1. Heard learned Counsel for the parties.

2. The sanction of the court is sought under Sections 391 - 394 read with Sections 78 and 100 - 103 of the Companies Act, 1956, to the scheme of arrangement between Reliance Communications Infrastructure Ltd. ('the demerged company') and Reliance Telecom Ltd. ('the resulting company') and their respective shareholders and creditors.

3. Counsel appearing on behalf of the petitioners has stated that they have complied with all the requirements as per directions of this Court and they have filed necessary affidavits of compliance in the court. Moreover, the petitioner-companies also undertake to comply with all the statutory requirements, if any, as required under the Companies Act, 1956 and the Rules made thereunder.

4. The Regional Director has filed an affidavit stating therein that the scheme is not prejudicial to the interest of the creditors, shareholders and the public. However, in paragraph 6 of his affidavit, he has stated that the petitioner-companies may be directed to furnish an undertaking that no employees would be adversely affected from or due to the implementation of the scheme.

5. Accordingly, Mr. Hari Nair, authorised signatory of the petitioner/demerged company has filed an affidavit dated June 17, 2009, wherein he has stated that the demerged company does not have any staff and the employees engaged in or in relation to the treasury activities, and has given an undertaking that all the existing employees of the demerged company would continue to remain so as per the terms of their employment with the demerged company and hence the employees of the demerged company would not be adversely affected from or due to the implementation of the scheme. This assurance is accepted.

6. Upon perusal of the entire material placed on records, the scheme appears to be fair and reasonable and is not violative of any provisions of law and is not contrary to any public policy. None of the parties concerned have come forward to oppose the scheme. Moreover, the Regional Director has stated that the scheme as proposed is not prejudicial to the interest of the shareholders, creditors and the public.

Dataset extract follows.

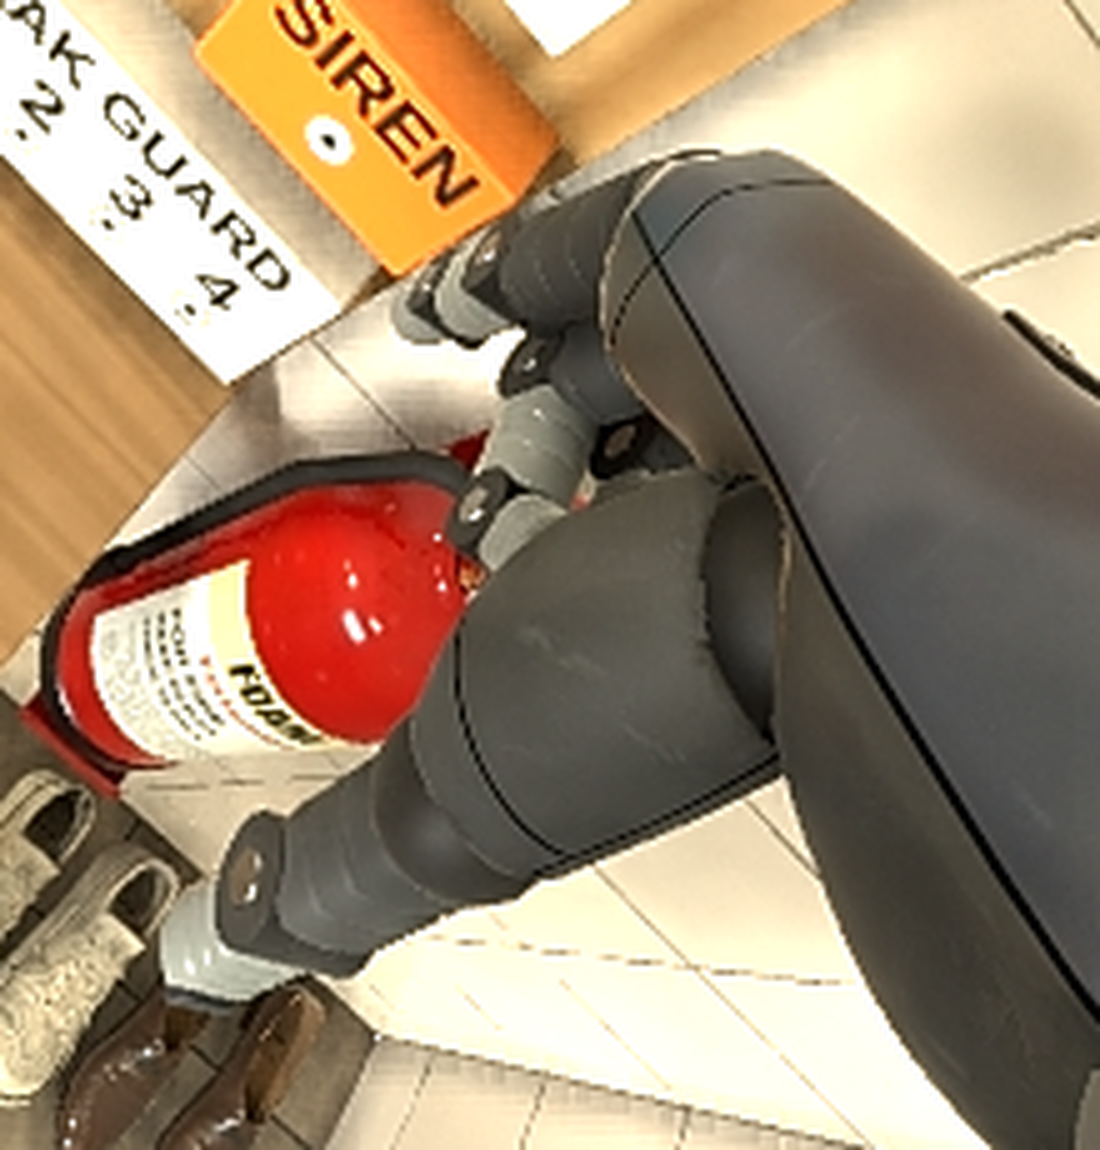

7. Since all the requisite statutory compliances have been fulfilled and objections raised by the intervenor have been answered by counsel for the petitioners, Company Petitions Nos. 375 of 2009 and 376 of 2009 filed by the petitioner-companies are made absolute in terms of prayer Clauses (a) to (d) and (a) to (c), respectively.

8 The petitioner-companies to lodge a copy of this order and the scheme with the concerned Superintendent of Stamps for the purpose of adjudication of stamp duty payable, if any, on the same within 30 days of obtaining the certified copy and/or an authenticated copy of the order.

9. The Income-tax Department will be free to examine the aspect of any tax payable as a result of the scheme by either of the two entities. The petitioners undertake that they will not urge before the income-tax authorities that the issue of taxability cannot be gone into by reason of the order passed by this hon'ble court.

10. The petitioners in all the company petitions to pay costs of Rs. 7,500 each to the Regional Director in the Company Petitions Nos. 375 of 2009 and 376 of 2009. Costs to be paid within four weeks from today.

11. Filing and issuance of the drawn up order is dispensed with.

12. All concerned authorities to act on a copy of this order along with the scheme duly authenticated by the Company Registrar, High Court, Bombay.

13. There are two applications which are on Lodging Nos. 672 of 2009 and 673 of 2009 filed by Rajkot Saher/Jilla Grahak Suraksha Mandal and Another, the intervenor in the present company petitions. Since the main petitions have already been disposed of, nothing survives in the company applications hence dismissed and disposed of.